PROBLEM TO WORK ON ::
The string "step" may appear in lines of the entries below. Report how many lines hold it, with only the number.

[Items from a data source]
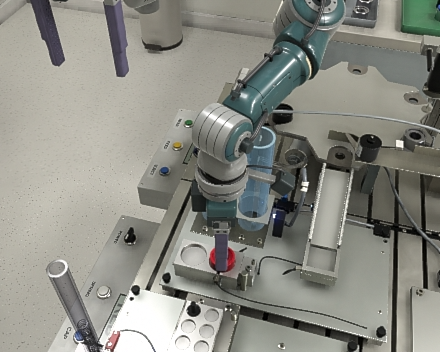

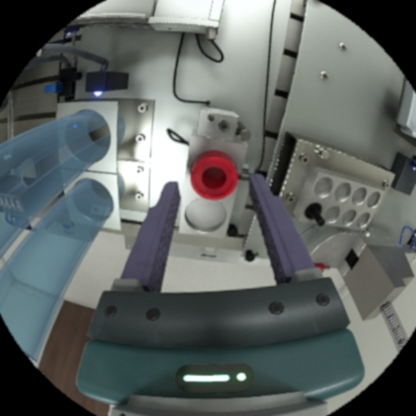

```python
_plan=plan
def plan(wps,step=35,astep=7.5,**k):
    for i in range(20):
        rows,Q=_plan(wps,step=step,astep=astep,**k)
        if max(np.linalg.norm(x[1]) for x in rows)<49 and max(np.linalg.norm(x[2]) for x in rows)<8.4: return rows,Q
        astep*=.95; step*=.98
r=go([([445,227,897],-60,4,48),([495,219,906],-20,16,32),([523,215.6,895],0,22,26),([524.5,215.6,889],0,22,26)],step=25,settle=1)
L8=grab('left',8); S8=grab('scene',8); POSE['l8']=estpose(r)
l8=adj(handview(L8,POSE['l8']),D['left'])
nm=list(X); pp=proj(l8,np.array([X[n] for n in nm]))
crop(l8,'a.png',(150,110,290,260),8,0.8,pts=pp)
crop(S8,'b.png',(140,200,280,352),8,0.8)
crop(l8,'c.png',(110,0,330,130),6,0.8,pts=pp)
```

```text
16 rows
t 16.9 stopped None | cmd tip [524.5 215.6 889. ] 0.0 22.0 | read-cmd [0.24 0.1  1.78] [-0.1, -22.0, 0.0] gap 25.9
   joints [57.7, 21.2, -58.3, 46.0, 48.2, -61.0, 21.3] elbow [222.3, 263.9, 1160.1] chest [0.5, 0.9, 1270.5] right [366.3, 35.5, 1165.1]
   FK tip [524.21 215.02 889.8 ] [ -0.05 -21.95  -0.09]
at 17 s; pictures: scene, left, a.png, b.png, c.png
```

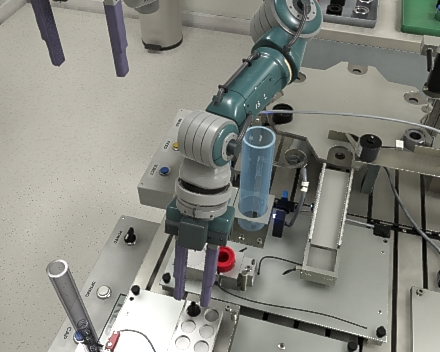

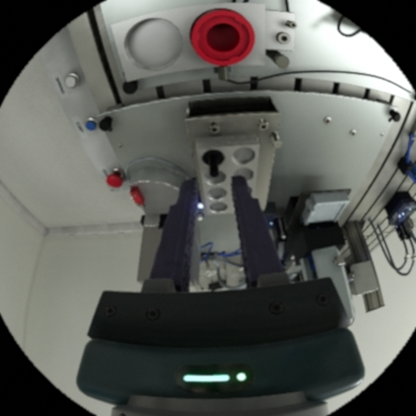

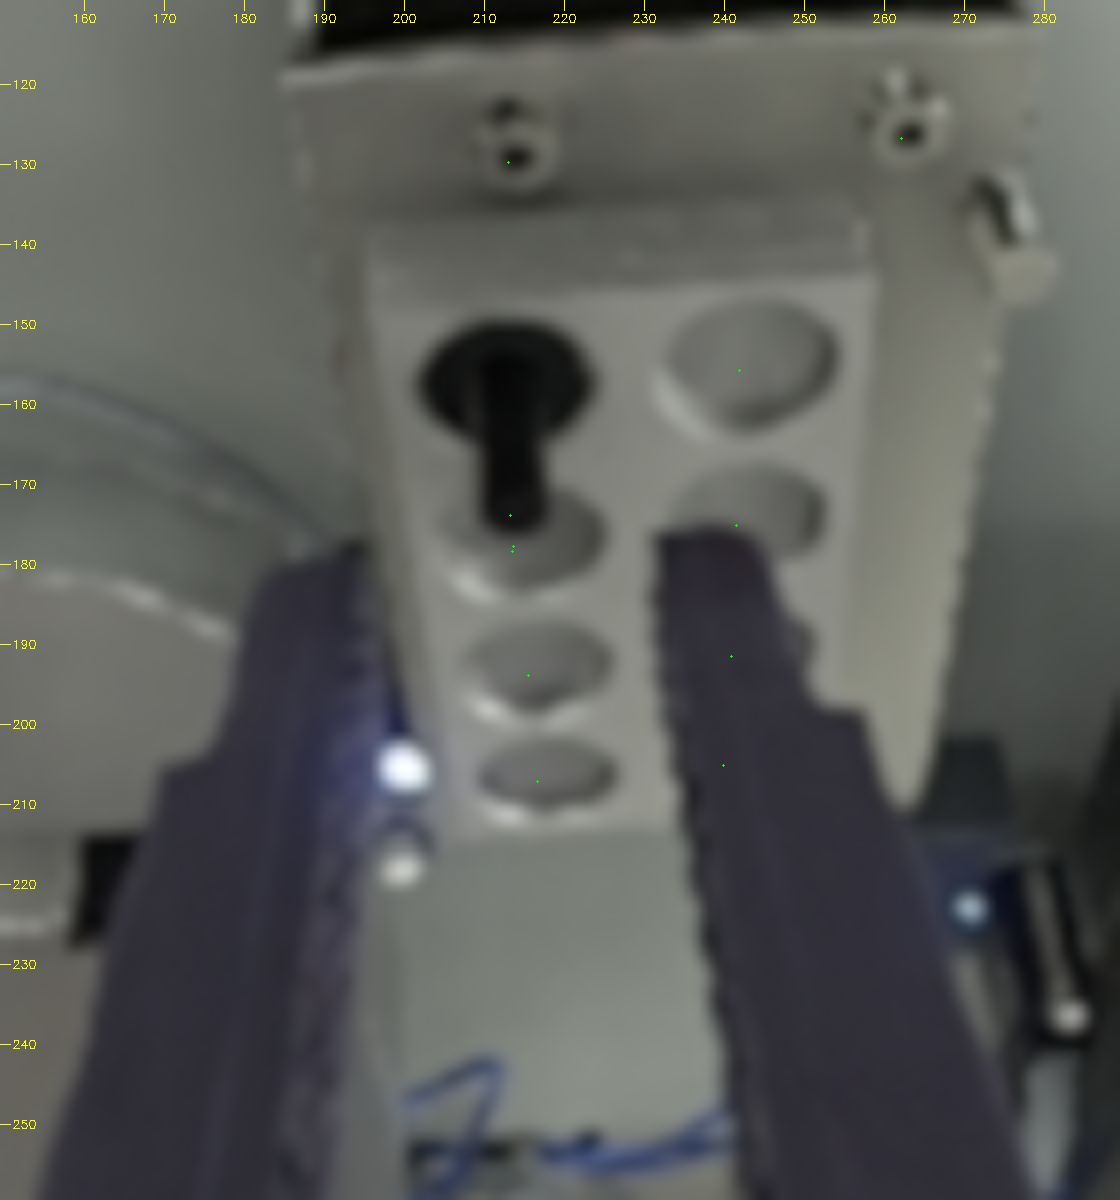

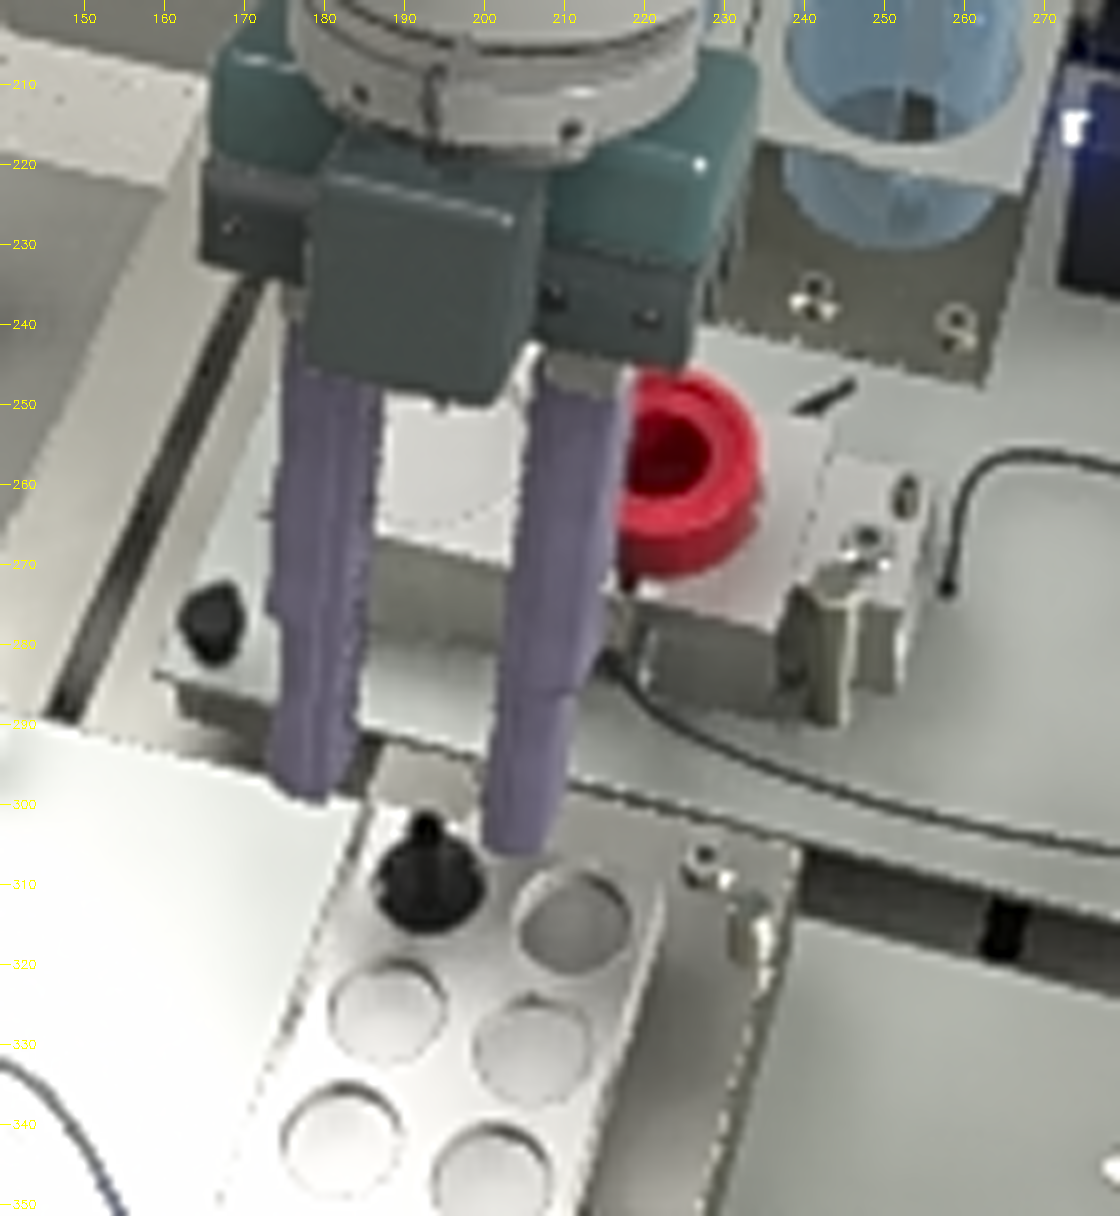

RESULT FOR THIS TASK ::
4